In 2017, Lyle Zimbler was a hobbyist woodworker when his wife’s response to a Facebook post on Oak Park Working Moms provided an outlet to a new career. A woman posted looking for recommendations for table refinishing, and Betsy Zimbler recommended her husband.
After landing his first paying job with the help of Facebook and Betsy, he got to work rebuilding the table. He recalls, “After I rebuilt the base, I called the owners to talk about the stain color for the top, and discovered the wife grew up in our house on Home Avenue, which was a neat connection. It sent a flare up in my head: this is a legitimate thing that I can do.”

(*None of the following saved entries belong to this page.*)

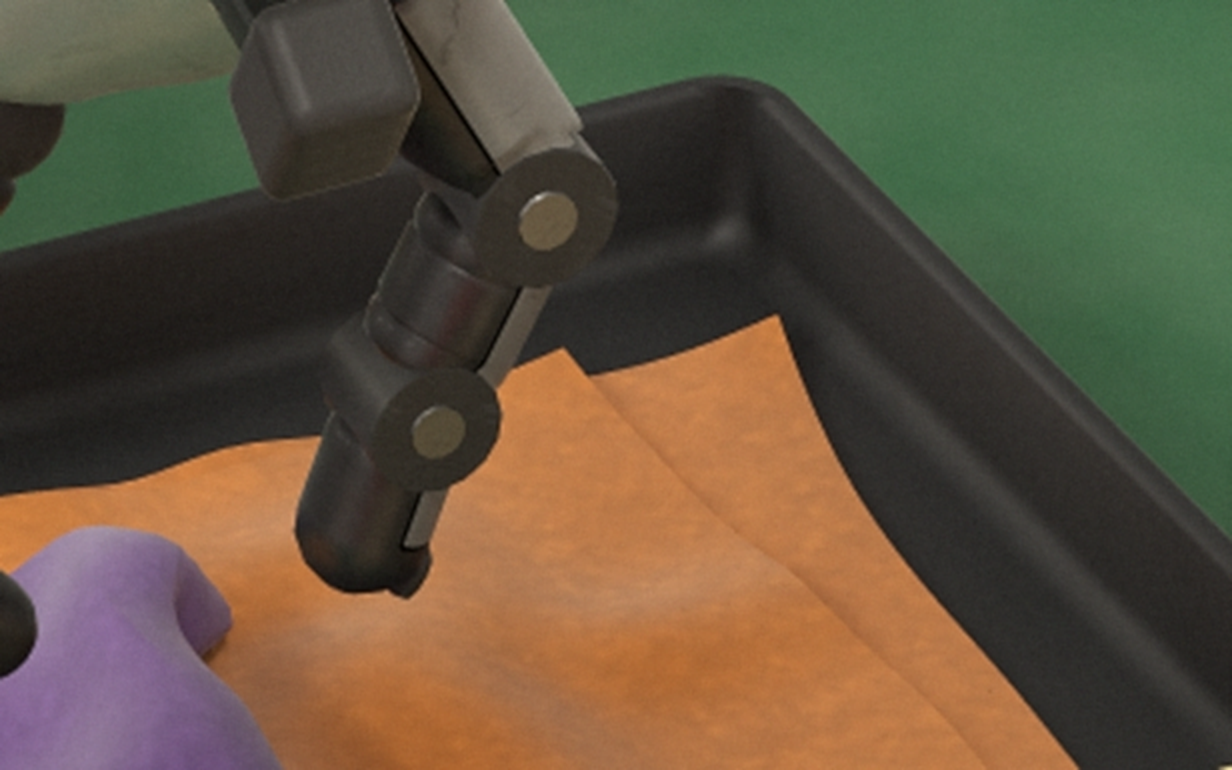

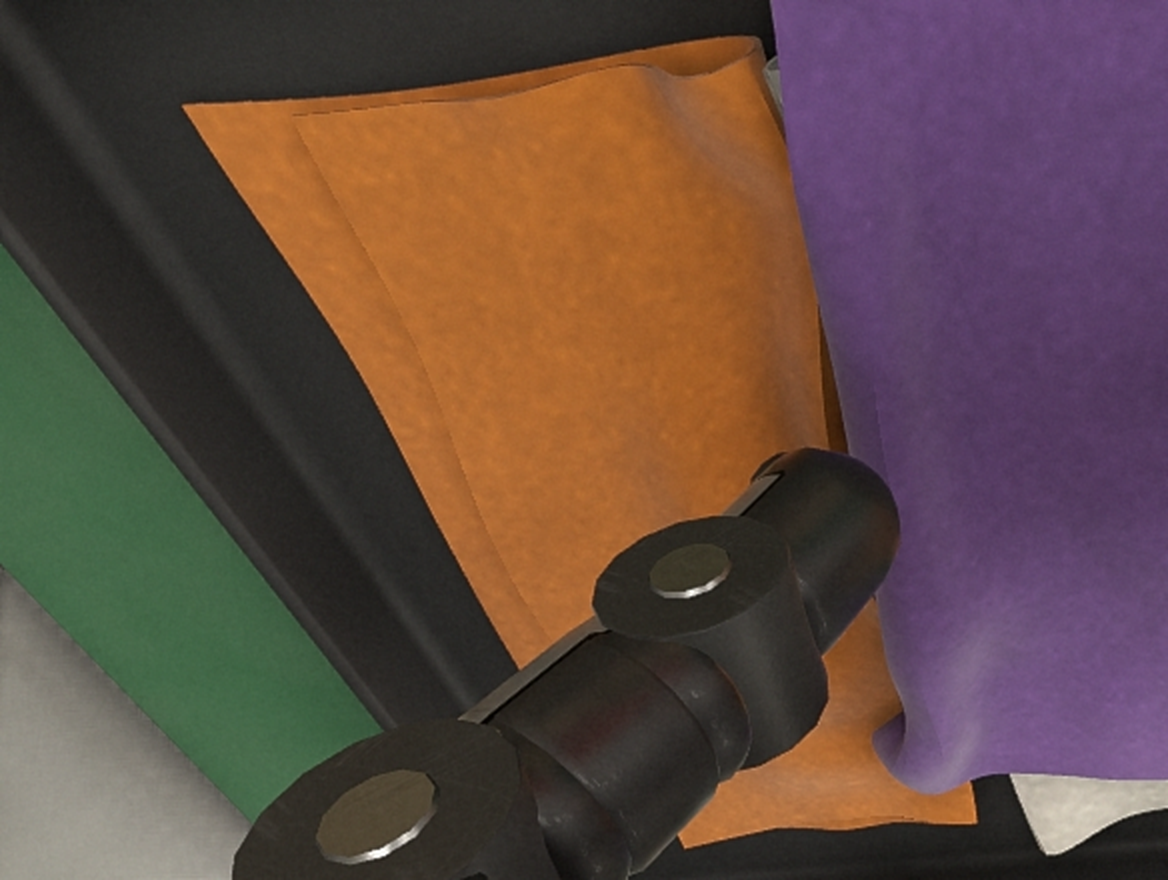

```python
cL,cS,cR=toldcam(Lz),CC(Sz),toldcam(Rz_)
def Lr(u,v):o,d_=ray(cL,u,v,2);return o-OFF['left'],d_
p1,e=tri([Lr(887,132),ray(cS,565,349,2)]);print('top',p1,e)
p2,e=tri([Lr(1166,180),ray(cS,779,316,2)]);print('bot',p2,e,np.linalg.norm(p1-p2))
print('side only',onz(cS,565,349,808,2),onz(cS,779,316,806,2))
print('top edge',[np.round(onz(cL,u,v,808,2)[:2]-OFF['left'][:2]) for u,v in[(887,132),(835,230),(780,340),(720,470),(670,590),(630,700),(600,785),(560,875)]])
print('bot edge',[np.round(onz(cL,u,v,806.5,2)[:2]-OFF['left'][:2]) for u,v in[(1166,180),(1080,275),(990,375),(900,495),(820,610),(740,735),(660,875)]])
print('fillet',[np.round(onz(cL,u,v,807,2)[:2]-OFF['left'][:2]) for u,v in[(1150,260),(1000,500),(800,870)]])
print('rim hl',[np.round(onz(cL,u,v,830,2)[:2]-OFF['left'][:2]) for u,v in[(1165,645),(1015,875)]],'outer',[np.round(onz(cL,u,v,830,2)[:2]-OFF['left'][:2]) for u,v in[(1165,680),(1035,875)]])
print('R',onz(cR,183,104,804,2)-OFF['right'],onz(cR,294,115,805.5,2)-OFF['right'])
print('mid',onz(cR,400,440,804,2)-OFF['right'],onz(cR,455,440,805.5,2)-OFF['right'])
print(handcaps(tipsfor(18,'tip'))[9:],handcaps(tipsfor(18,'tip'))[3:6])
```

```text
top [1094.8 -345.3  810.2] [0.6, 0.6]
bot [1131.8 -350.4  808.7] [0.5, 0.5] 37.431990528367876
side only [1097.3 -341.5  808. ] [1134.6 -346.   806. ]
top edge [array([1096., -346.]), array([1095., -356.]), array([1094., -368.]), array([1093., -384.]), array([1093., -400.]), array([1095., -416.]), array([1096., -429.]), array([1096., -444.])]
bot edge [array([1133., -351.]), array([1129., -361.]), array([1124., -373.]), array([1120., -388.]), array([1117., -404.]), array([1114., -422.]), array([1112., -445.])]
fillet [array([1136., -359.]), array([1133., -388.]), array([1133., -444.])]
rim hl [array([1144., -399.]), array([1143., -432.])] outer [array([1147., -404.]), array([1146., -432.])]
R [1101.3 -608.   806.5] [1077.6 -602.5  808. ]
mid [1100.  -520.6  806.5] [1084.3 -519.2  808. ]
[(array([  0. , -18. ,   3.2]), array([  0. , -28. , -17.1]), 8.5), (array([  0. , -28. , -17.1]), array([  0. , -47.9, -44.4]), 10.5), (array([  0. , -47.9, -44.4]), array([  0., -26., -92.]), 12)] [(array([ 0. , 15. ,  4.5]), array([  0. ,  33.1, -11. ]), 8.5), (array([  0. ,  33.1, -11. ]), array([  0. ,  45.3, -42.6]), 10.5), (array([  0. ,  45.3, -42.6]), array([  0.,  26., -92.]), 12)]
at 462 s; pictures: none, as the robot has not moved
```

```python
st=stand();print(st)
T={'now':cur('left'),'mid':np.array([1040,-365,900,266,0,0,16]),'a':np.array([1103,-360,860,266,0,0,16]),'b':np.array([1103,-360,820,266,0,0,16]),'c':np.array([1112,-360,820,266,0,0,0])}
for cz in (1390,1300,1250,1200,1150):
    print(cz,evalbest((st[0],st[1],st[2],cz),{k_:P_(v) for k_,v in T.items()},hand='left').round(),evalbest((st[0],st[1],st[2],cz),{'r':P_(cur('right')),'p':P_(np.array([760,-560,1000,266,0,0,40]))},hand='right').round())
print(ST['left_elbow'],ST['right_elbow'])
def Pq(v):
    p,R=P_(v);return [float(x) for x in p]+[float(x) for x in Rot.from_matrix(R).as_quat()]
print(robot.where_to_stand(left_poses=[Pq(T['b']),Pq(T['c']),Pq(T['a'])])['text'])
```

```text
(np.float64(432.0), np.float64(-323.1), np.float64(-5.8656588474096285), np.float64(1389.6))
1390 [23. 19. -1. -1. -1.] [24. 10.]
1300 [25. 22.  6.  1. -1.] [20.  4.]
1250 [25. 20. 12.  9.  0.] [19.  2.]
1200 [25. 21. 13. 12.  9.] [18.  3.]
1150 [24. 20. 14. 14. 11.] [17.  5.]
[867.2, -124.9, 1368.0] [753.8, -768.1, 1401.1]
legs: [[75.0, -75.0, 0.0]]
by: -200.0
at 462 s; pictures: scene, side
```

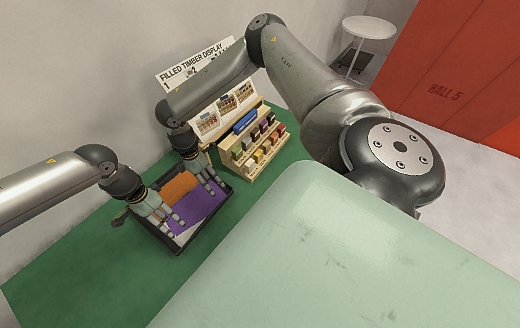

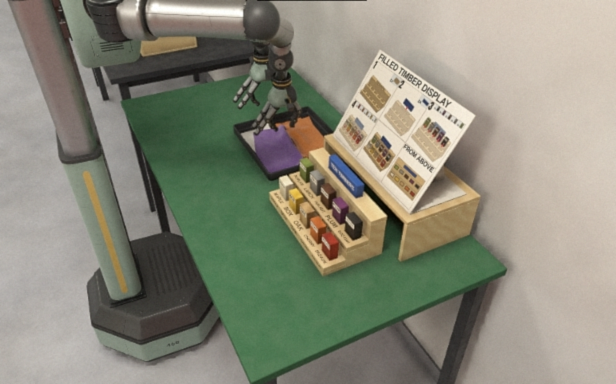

Those moments of connection between customers and their wood furniture and doors that need refinishing has been keeping Zimbler going for almost 10 years, through two moves, both within Oak Park and to the family’s last landing spot in South Bend.
“What’s cool is seeing people’s jobs — whether it’s a door or table – come back to life. One customer, her dad was at her house when we delivered the table, and it was his dad’s table. There were tears flowing. The history of the project tells the connection story of the family.”
To date, Zimbler has restored over 150 doors in Oak Park. Even though he has moved the studio for Zimbler Furniture Refinishing to South Bend, Zimbler is back in Oak Park regularly. He and Betsy lived in Oak Park for over 25 years, raising their two kids in town.
Today, he makes regular house calls to Oak Park and River Forest to pick up interior doors and furniture to refinish in his South Bend studio. During the warmer months, he refinishes exterior doors on-site.
It’s a multi-step process: he takes the door off, refinishes and repairs it, then rehangs the door. He comes back the second day for a coat of stain and a third day to finish the process.
Working on doors gives him a good amount of job satisfaction. “It’s about not wanting to see a good piece of wood go into the dumpster. These doors and other pieces were geared to last, unlike today’s stuff which is made of veneer and cheaper materials.”
His website: https://www.zimblerfurniturerefinishing.com/ has a page of testimonials of pleased customers, one of whom touts the historic preservation principles behind refinishing doors rather than buying new.
Zimbler has been helping Oak Park Realtor Laura Maychruk by refinishing all of the interior doors on her new home, which she details in her You Tube series: https://www.youtube.com/watch?v=jHE3WkCrjrI
Zimbler has finished 12 of Maychruk’s 20 original doors, and due to a stroke of luck, narrowly avoided disaster. Last fall, the garage that Zimbler used for a studio caught on fire. He was able to save Maychruk’s doors, but the garage was a total loss. He’s since procured a commercial space for his refinishing work and says he and his loyal doodle Molly can be found there most days working on projects.
Proving the power of a good teacher, Zimbler credits his junior high shop teacher with his love of woodworking. “Mr. Nelson at East Prairie in Skokie really taught me. He praised my work, and it sunk in my head. Later, I took some classes in Chicago, and some of this is self-taught.”
Once the business started building up, he says it really became about how much equipment he could buy without it taking over his house. Along the way, Betsy has been his biggest cheerleader, but he notes, she prefers not to ride in his car anymore due to all the wood dust.
Zimbler sees his side career as something he will continue even as he and Betsy plan their empty nest years around a new RV purchase and trips with Molly.
He calls woodworking a good retirement job and says, “I love meeting people and hearing their stories. I love seeing items come back to life. When I first started, people thought this was a niche business, but to me, the real headline is that people from Oak Park and River Forest really care about their old houses.”